Bombardments with high explosives killed far fewer people;
the common estimate was about one death per ton of bombs.
(About 2,000 tons of incendiaries were dropped in the Tokyo
raid.) No doubt in part because HE was used more against
factories or military installations, while firebombs were used
against dense population concentrations, but also because the
firestorms set up by intense firebombing amplified the scale
of the destruction many times.


Can't remember where I'd read some of the methodologies for
bombing during WWII. Perhaps Art could elucidate if he sees
this.

Someone mentioned that on some raids in Germany, bombers dropped
a range of bombs over several different "waves" of attacking
aircraft.

One wave would drop high explosive to destroy buildings. Later
waves might have more anti-personnel oriented weaponry to kill
the firemen fighting the fires, while delayed HE might be designed
to sink deeper into the ground before exploding, thus rupturing
gas and water lines, for more devastating effect.

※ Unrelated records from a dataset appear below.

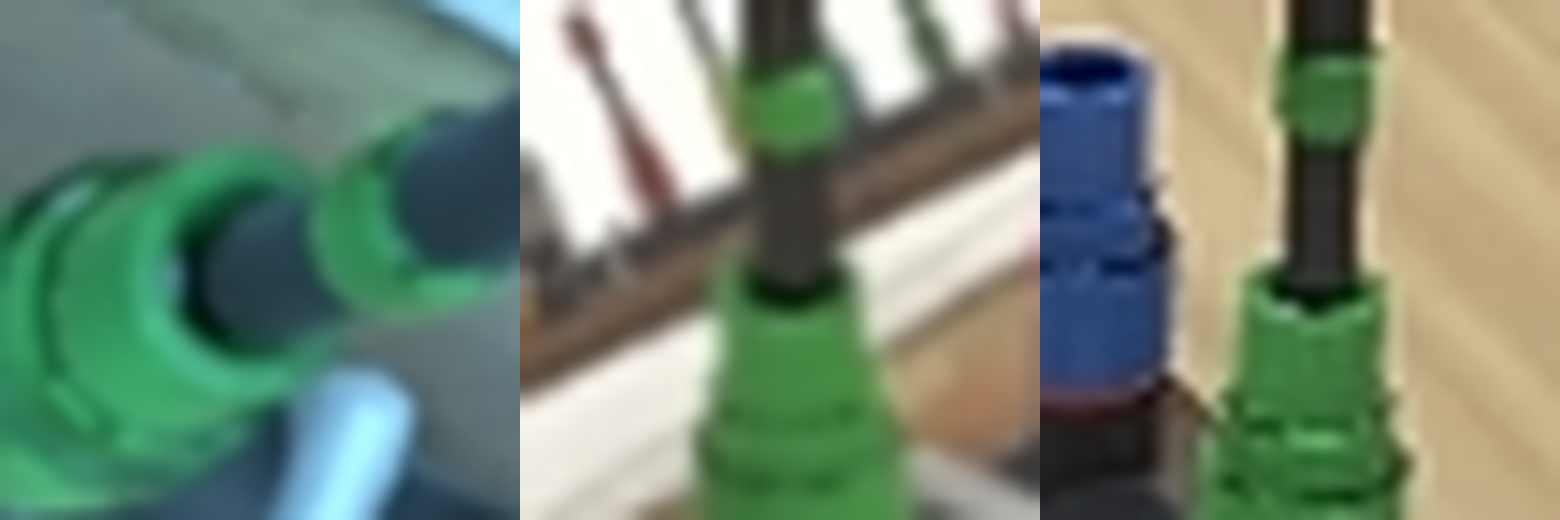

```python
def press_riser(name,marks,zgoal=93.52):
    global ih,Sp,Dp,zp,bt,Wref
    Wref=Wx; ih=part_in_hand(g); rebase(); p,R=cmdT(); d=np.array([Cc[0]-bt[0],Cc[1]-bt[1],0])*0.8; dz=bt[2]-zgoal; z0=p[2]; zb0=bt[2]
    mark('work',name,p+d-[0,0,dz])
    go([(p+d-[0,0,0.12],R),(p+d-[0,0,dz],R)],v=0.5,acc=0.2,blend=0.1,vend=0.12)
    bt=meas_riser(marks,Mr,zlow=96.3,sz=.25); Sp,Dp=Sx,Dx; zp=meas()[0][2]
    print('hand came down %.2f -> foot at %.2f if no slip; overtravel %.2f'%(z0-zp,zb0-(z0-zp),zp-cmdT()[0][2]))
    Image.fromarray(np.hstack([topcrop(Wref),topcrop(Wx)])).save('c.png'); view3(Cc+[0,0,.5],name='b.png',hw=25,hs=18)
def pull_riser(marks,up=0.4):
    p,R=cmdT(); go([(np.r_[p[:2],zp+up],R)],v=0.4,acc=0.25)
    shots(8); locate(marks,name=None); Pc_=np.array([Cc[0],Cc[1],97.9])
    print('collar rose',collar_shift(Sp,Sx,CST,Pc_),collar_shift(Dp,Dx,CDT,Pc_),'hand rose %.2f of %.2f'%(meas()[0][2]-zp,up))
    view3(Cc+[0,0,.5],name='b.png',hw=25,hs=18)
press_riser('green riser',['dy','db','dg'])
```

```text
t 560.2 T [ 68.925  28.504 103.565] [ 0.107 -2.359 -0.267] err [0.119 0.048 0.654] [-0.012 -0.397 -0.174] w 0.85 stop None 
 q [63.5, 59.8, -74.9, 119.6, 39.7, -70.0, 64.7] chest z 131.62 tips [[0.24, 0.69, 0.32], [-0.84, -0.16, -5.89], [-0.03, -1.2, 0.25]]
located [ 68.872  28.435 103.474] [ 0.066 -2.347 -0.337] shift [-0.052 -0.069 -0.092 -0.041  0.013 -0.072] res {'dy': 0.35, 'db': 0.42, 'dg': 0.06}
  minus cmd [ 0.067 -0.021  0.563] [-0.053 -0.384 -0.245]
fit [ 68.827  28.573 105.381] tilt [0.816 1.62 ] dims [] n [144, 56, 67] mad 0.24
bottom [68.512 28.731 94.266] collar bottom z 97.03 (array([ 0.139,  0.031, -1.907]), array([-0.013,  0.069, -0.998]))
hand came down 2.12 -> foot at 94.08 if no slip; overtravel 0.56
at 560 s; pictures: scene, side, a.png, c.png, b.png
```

I doubt this was done for every major attack on a city. Certainly
Art's sort of bombing was more tactical against bridges and railroads.

But what about the B-17/B-24 and Lanc guys? Were they very regularly
doing this sort of thing?

Today we would regard this as "barbaric" and too directed towards
"innocent civilians". But back then, "tough luck"! You're with
"them" and you pay.

A very different mind set than today.